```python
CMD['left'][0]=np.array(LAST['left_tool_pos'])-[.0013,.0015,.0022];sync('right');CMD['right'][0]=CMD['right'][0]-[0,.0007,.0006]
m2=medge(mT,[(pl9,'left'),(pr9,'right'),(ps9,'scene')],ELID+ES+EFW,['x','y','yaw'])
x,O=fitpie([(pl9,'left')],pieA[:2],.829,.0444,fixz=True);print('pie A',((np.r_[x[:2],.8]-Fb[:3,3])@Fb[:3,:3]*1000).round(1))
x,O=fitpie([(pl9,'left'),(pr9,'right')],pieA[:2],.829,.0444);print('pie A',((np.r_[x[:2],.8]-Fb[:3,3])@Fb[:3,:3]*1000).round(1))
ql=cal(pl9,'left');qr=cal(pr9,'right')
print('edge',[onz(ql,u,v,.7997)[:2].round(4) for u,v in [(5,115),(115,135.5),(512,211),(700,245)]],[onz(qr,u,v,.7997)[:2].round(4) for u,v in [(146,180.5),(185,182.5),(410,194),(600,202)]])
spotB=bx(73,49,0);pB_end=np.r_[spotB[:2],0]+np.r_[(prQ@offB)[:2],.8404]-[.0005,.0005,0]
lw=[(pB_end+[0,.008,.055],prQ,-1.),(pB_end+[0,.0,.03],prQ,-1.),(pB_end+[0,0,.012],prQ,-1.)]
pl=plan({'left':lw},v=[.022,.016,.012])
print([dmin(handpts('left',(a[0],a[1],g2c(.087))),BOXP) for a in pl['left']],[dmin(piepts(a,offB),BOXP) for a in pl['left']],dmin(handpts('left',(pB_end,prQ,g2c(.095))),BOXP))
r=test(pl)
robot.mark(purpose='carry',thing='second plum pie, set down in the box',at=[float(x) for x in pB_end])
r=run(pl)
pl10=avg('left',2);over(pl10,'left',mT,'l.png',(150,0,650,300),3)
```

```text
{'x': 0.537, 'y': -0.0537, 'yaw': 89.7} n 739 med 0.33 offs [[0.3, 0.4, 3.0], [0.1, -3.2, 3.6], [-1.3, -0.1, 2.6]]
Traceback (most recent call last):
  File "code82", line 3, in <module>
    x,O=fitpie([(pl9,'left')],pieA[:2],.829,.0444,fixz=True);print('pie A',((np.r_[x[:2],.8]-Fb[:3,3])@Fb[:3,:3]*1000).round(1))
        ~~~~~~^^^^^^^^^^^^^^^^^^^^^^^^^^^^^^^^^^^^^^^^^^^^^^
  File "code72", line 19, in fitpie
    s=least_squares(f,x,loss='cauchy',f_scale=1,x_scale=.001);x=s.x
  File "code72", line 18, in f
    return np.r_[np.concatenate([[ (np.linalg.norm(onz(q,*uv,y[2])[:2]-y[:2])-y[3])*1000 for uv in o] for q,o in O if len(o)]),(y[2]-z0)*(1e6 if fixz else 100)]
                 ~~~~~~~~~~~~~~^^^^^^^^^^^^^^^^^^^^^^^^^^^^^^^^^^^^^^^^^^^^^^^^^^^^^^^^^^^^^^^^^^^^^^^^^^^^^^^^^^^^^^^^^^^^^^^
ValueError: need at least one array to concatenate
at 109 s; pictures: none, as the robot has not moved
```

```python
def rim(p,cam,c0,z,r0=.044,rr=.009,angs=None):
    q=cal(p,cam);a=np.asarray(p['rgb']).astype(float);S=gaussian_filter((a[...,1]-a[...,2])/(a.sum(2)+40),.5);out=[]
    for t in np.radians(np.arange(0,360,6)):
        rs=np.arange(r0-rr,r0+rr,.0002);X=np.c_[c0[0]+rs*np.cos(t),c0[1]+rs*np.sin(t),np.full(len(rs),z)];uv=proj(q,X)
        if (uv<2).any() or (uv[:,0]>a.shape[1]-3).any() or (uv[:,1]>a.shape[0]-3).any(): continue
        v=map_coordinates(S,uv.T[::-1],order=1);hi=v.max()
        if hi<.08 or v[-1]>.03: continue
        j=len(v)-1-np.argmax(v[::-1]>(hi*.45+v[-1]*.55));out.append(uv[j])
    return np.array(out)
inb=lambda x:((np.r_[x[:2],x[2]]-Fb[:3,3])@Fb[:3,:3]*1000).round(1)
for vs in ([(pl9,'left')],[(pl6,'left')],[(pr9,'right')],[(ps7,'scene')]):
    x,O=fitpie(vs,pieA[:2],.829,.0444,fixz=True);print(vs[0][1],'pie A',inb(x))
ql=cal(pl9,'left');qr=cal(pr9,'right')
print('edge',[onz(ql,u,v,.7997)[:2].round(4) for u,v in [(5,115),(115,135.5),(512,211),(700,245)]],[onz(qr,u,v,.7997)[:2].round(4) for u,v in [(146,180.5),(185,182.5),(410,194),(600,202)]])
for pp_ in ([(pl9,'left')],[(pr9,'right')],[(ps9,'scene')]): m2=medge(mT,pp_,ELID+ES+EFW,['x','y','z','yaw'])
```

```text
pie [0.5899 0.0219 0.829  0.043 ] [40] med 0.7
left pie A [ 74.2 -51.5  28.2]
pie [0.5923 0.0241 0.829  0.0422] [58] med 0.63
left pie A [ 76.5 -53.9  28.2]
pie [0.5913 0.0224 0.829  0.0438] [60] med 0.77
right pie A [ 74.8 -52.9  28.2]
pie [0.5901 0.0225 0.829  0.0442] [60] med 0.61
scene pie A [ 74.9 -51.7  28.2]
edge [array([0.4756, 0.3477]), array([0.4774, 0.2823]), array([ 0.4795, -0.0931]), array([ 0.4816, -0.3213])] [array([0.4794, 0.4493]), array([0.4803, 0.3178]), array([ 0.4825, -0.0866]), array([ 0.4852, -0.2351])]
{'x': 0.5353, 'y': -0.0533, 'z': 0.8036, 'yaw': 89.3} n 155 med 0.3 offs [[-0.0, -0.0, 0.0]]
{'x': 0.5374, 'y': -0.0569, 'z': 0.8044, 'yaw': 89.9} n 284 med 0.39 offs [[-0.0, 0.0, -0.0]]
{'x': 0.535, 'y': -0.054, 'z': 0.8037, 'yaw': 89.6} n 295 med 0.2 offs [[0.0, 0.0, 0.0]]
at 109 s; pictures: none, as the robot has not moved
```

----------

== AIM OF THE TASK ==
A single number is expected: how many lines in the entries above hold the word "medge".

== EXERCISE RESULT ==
2